作者の「客体性(オブジェクトフッド)」に対する思考を本の形にした一冊。装丁はアムステルダムを拠点とするデザイナーのイルマ・ボーム(Irma Boom)が手がけており、作者の3つの新作シリーズ「Dearest」(2018年)「Empty Every Night」(2019年)、「Settings」(2019-2021年)をもとに、3冊の本をテープで留め、本文には様々な種類の紙を用い、特に透明感のある紙ではそのレイヤー感を利用して遊びを与えて効果的に見せるなど、非常に洗練された作りとなっており、コレクター必携とも言える、読者に没入感を与える作品集である。
現代における彫刻の在り方や表現に対する独自の見解に対する定評がある作者は、家庭的なものから工業的なもの、機能性から装飾性まで、多種多様な形式から得た影響や文脈をもとに、視覚的なディテールを集積し、重ね、魅力的なものとして発展させる作品を生み出している。
今、最も評価の高いグラフィックデザイナーのひとりであるイルマ・ボームのデザインが施された本書は、先述した作者を象徴する3点のシリーズの表現へと導いたソースや視覚イメージ、関係を明らかにすることで、創作に対する独自のアプローチを提示している。作者の作品とより近く、より親密に繋がることができる時間を与える空間として「本」の形が考え出され、3Dの技術的レンダリングや制作計画、実物大模型、サンプル、リサーチ写真などの種々の資料や、詳細を写したクローズアップ、作品の姿がかわるがわる紹介されている。作品、製作過程、研究資料を公にすることによって、作者はひとつの媒体から違う媒体へと移りゆくモチーフの循環や、ヒエラルキー、表現、制作システムに対する独自の視点、自然とテクノロジー、ポスト工業社会における人間の活動の影響に見られる均衡を探るその手法を、読者に読み解かせているのである。

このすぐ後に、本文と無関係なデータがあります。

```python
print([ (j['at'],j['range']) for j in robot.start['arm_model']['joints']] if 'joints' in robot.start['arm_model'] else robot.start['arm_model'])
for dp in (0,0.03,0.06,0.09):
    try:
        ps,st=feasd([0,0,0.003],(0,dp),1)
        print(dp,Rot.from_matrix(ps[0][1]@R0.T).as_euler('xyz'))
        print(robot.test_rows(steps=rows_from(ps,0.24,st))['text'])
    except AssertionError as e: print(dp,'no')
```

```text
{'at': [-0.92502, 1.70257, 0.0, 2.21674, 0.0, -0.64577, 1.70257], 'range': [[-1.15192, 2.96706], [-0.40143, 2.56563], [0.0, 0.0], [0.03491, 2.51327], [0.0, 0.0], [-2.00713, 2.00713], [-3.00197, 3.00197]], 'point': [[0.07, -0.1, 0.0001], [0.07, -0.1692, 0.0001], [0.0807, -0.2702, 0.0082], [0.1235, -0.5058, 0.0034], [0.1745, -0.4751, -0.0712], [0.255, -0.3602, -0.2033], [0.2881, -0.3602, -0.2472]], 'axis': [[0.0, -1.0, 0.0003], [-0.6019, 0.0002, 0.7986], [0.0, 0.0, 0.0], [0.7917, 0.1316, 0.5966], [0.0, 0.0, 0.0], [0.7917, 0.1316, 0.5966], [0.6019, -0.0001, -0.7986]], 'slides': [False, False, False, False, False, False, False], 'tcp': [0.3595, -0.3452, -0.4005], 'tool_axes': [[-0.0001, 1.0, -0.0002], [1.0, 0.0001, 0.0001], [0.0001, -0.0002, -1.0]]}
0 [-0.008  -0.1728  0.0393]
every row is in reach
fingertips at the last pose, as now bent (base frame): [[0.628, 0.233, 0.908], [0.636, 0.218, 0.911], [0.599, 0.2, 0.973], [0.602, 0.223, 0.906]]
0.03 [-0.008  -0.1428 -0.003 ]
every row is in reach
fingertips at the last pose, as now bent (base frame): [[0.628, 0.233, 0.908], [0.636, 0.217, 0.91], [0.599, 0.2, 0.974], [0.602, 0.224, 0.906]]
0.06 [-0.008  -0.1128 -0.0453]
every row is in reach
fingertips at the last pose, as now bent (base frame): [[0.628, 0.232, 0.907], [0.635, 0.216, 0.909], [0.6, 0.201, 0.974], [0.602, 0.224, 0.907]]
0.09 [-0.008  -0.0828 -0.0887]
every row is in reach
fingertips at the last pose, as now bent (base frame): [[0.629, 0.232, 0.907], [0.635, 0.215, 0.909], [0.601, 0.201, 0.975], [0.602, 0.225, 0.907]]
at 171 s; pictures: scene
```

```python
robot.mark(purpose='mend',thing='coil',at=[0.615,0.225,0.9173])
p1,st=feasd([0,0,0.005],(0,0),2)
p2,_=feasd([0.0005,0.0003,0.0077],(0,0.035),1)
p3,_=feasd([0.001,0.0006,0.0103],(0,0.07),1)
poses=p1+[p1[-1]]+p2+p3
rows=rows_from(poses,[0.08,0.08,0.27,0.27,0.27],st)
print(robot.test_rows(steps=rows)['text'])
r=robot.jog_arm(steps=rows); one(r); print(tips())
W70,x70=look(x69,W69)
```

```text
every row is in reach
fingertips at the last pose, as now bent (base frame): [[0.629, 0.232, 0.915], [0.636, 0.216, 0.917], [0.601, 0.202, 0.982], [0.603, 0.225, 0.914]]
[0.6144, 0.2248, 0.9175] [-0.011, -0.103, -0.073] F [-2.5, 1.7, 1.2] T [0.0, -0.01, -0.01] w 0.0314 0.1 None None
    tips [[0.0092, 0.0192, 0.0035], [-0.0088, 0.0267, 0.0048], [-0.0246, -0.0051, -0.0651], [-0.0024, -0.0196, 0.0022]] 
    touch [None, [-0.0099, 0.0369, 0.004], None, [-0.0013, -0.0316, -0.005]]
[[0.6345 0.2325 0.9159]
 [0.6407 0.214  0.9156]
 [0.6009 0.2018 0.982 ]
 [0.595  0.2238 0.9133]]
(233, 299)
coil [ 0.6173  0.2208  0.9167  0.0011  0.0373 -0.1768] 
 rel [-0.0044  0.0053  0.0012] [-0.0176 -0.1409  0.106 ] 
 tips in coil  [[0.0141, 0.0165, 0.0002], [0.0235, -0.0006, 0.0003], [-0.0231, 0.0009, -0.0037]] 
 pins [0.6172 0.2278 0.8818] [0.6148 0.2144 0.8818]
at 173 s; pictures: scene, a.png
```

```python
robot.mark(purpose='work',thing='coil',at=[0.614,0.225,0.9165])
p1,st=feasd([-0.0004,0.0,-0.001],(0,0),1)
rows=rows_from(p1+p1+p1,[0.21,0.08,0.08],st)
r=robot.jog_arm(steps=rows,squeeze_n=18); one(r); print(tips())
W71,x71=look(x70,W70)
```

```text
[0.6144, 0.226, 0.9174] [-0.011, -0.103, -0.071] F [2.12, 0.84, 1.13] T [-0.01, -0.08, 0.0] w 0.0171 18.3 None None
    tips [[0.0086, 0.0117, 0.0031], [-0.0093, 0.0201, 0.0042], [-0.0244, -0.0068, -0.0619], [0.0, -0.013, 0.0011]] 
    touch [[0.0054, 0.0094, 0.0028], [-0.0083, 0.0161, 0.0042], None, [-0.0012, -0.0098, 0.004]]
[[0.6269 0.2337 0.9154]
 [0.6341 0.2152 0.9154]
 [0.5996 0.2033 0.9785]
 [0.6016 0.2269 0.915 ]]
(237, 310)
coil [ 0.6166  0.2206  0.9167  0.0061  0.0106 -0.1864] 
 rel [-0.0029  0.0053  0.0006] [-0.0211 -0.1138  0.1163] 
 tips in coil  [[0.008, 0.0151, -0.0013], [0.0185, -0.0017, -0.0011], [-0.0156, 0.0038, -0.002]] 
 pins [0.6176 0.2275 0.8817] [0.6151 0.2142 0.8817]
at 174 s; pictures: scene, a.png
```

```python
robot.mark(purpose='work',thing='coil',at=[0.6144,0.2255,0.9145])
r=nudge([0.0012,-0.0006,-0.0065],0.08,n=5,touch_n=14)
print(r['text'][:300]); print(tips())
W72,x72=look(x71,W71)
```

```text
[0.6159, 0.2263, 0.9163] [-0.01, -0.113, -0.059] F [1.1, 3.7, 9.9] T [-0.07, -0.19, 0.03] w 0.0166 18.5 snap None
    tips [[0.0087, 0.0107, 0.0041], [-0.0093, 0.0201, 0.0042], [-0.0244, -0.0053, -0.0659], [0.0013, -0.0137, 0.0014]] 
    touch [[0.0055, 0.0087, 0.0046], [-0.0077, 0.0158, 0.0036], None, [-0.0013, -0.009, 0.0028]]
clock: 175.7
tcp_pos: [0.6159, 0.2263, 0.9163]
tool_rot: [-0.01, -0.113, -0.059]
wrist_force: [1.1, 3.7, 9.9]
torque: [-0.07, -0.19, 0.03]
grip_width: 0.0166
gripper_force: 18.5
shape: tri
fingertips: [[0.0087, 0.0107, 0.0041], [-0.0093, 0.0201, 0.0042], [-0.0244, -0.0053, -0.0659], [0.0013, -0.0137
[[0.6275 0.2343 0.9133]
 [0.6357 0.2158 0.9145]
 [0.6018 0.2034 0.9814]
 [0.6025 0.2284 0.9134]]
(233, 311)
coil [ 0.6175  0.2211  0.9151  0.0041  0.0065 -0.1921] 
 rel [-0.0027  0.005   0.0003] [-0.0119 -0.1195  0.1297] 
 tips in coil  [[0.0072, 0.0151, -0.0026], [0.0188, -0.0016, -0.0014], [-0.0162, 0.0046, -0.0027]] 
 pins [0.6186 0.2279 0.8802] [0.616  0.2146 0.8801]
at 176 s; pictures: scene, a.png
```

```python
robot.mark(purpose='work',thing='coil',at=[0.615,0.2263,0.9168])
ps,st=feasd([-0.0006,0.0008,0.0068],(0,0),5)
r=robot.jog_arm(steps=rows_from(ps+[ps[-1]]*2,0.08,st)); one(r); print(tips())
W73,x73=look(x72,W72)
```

本書は、作者のいまもなお続く「客体性」に関する思考と、作者の作り出すオブジェや形の奇妙かつ反抗的な作用に最大の誉れを授けるものである。独立した3冊からなり、様々な種類の紙を用いてひとつにまとめられた本書は、それ自体が力を持つオブジェなのである。
アート評論家でキュレーターのアンソニー・ヒューバーマン(Anthony Huberman)による「Leather and Logistics」、作家で美術史家のフィロメナ・エップス(Philomena Epps)による「The Other Hour」、アーティストで作家のショーン・バーンズ(Sean Burns)による「A Love Affair」と、美術史的、文学的視点から作者の活動を分析した3作の寄稿を収録。
「イルマ・ボーム・オフィス(Irma Boom Office)」のフレデリック・ペッシュ(Frederik Pesch)とイルマ・ボームが編集を手がける。